As we sat down for dinner, they poured the Sakuna Rosé. This elegant rosé, formerly bottled in 0.5 liter bottles, is now a full wine bottle that is as classy as the person it was named after, which happens to be Nikki’s mother, Sakuna. And since I was not able to visit their vineyard this year, I was pleasantly surprised that it has become the best of her work yet. This Sakuna Rosé is made from Syrah, but Nikki’s addition of 15 percent grenache gave its berry signature more varied characters. A creamy character, with light scents of marshmallows, gave this pink wine more complexity. With enjoyed the juicy and subtle tart flavors of white-fleshed fruit like mangosteen and lanzones (longkong) with stonefruit with the cucumber and crab salad with fish sauce and lime. The other amuse bouche which I enjoyed more was a version of Meang Kamor fresh fragrant betel leaf with a filling of pork rinds, toasted coconut, and chili.
Next was a Granmonte Spring chenin blanc 2018. With its juicy white-fleshed fruit characters, it paired well with the seared scallops. The fruit acidity of the young wine complemented the creamy texture of the aubergine chutney. Its light acidity was perfect for the seared scallops and the rich fatty salmon caviar.

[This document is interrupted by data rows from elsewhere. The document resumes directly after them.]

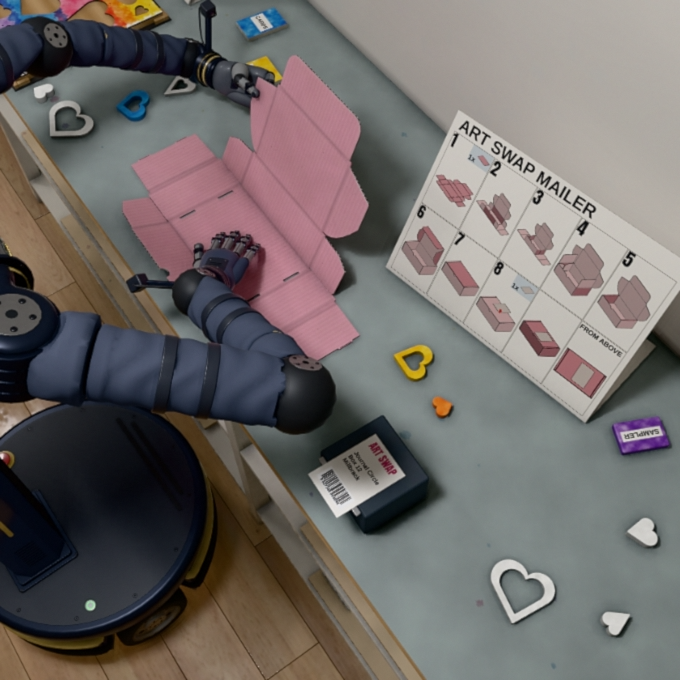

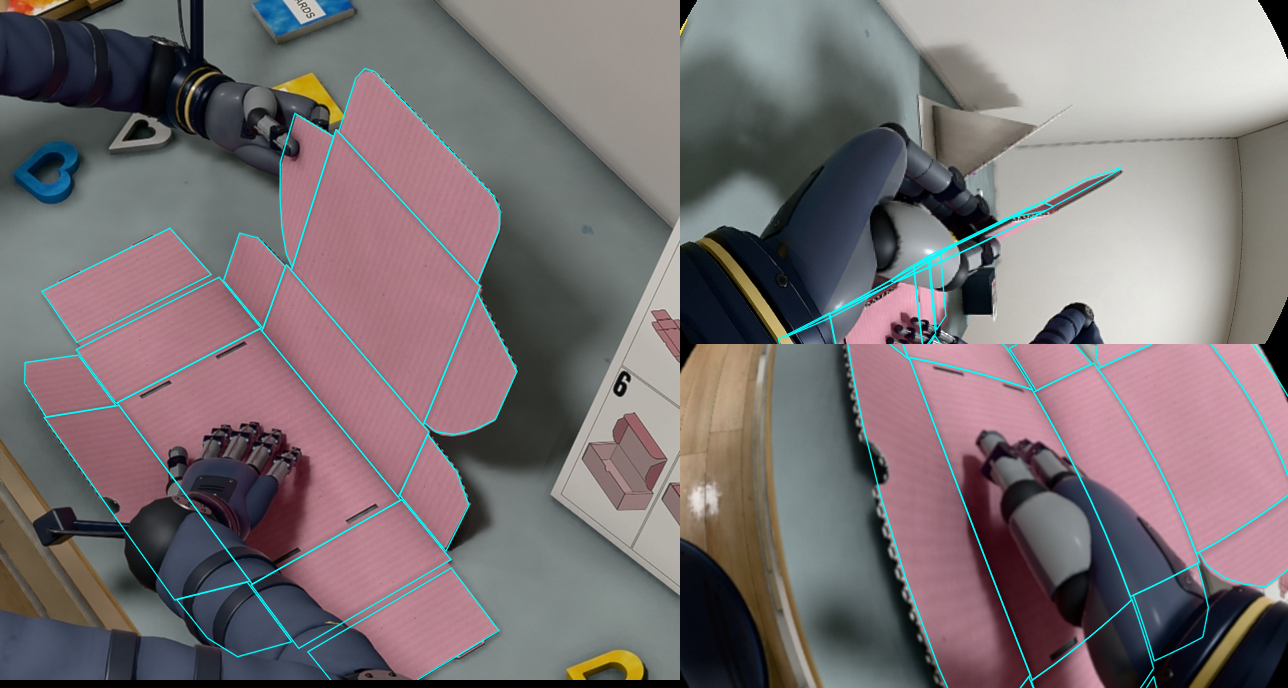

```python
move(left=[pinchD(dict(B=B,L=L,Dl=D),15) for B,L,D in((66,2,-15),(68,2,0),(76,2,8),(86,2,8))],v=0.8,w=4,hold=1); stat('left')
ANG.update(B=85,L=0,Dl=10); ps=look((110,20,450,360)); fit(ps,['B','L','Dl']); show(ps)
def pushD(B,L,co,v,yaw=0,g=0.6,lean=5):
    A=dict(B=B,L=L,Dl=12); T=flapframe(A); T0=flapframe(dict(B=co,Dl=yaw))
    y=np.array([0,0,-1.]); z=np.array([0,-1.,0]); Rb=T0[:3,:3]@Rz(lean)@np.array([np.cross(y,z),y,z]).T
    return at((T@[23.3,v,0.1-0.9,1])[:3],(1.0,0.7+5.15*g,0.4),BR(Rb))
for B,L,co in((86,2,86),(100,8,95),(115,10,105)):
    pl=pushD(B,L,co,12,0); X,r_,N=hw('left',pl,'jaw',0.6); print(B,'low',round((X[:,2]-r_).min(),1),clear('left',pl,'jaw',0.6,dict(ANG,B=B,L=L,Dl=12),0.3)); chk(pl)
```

Then we had a Granmonte Viognier 2018, a barrel-fermented wine containing natural yeast. It had a creamy palate that, added to the exchange of wood to the wine, also gave hints of vanilla mixed with tropical fruits like guayabano. I even loved the way it matched the curried crab soup, which is Chef Noom’s adaptation of Chiangmai’s Khao Soy. But instead of using chicken or beef on a curry soup with crispy noodles, our chef used crab meat with a glutinous blue dumpling of ternate flowers. The Viognier could, in my opinion, can pair well with spicy Asian dishes— so I should remember to take a bottle to a Chinese restaurant .
A curious intermezzo followed, served with compressed cherry tomatoes in plum wine or what the Thais call crispy ice. This was a rather good deviation from the customary sorbet or granite.

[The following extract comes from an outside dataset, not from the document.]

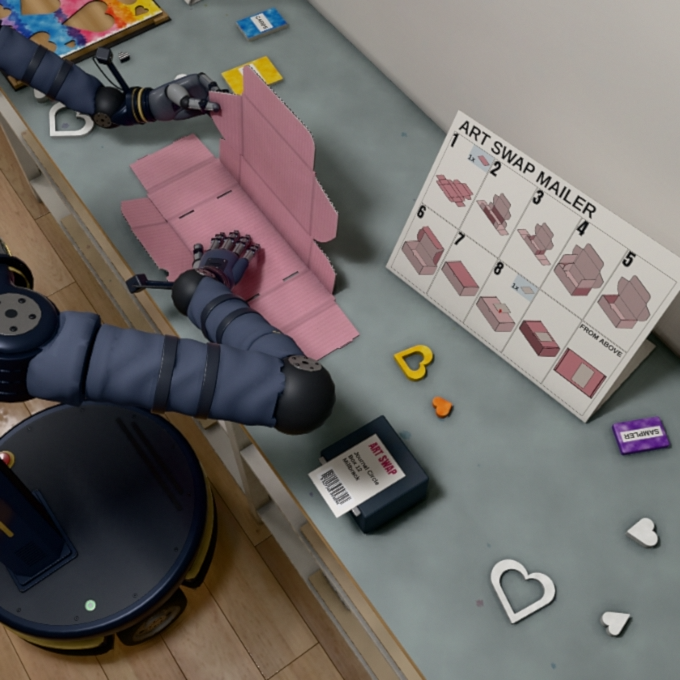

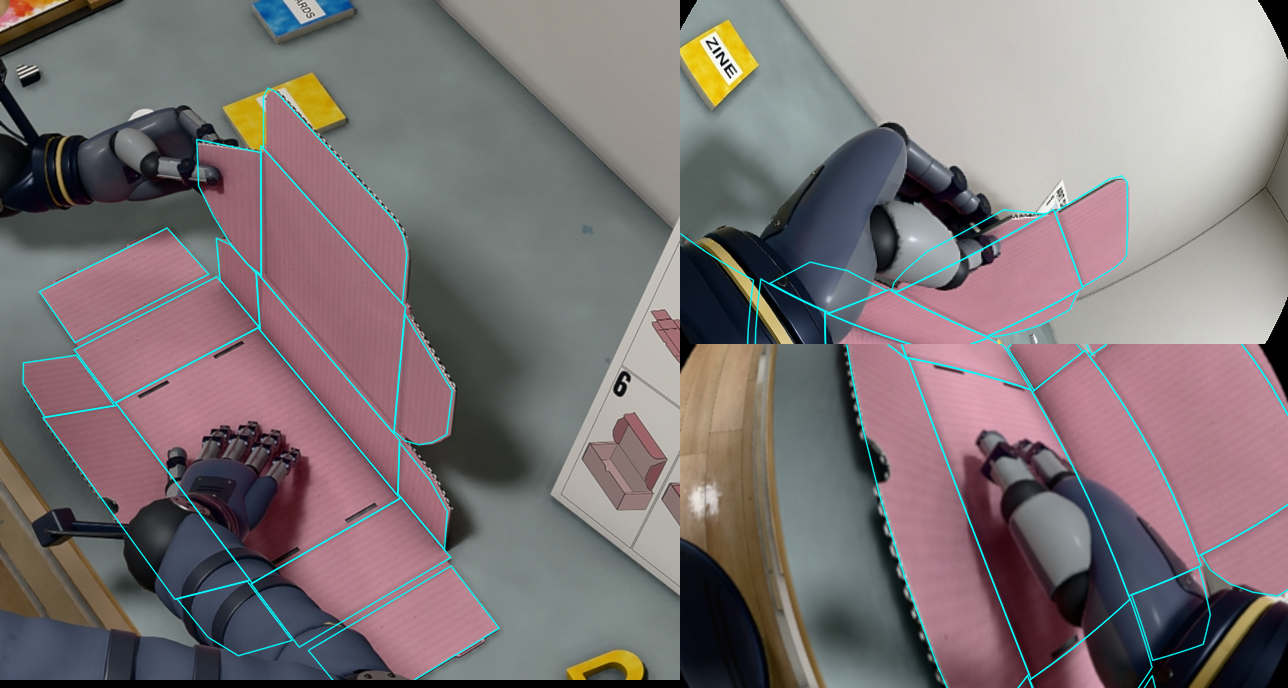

A pre-main course of Gaeng Phed Gam Moo or a red curry sauté, with melt-in-the-mouth slivers of pork cheeks tossed in pollomai or mixed fresh fruit. The acidity of the fruits was a good foil to the rich pork cheeks, which had a light smoky touch. It paired best with a young Granmonte Spring 40 percent Cabernet Sauvignon and 60 percent Syrah (barreled for 12 months), with flavors of tart cherries, dried leaves, and ripe acerola.
The main course followed the Asian style sequence of putting crustaceans at the last portion of the meal. There was a river prawn, grilled and smothered with yellow curry mixing with the fat on its head. Sakuna’s recommendation was to put the kaffir and lemongrass-scented rice into the split cavity and mix everything—completing a deconstructed set of curry elements into a complete Thai yellow prawn curry with the creative addition of grilled flavors. The wine for this pairing was a limited edition bottle of the Orient, a 100 percent Syrah with blueberry and creamy flavor. This surprisingly paired well with the curried fat of the found in the prawn’s head.
Dessert was a smooth soursop ice cream, laminated in a thin coat of gelatin and paired with a late harvest wine of Muscat, Chenin, and Viognier. This third edition had notes of lychee, longan, and jasmine. These flavors highlighted the tropical character of our ice cream. It also paired well with a plate of Thai mignardises—coconut pandan madeleine and Thai tea-filled macaroons, which I found most interesting in the selection.
Overall, the dinner was a great logistical exercise in a degustation scene dominated by more western flavors. I look forward to tasting Nikki’s next releases and probably smoke a stogie and have an espresso with Granmonte patriarch and Nikki’s father KhunVisooth during one harvest season.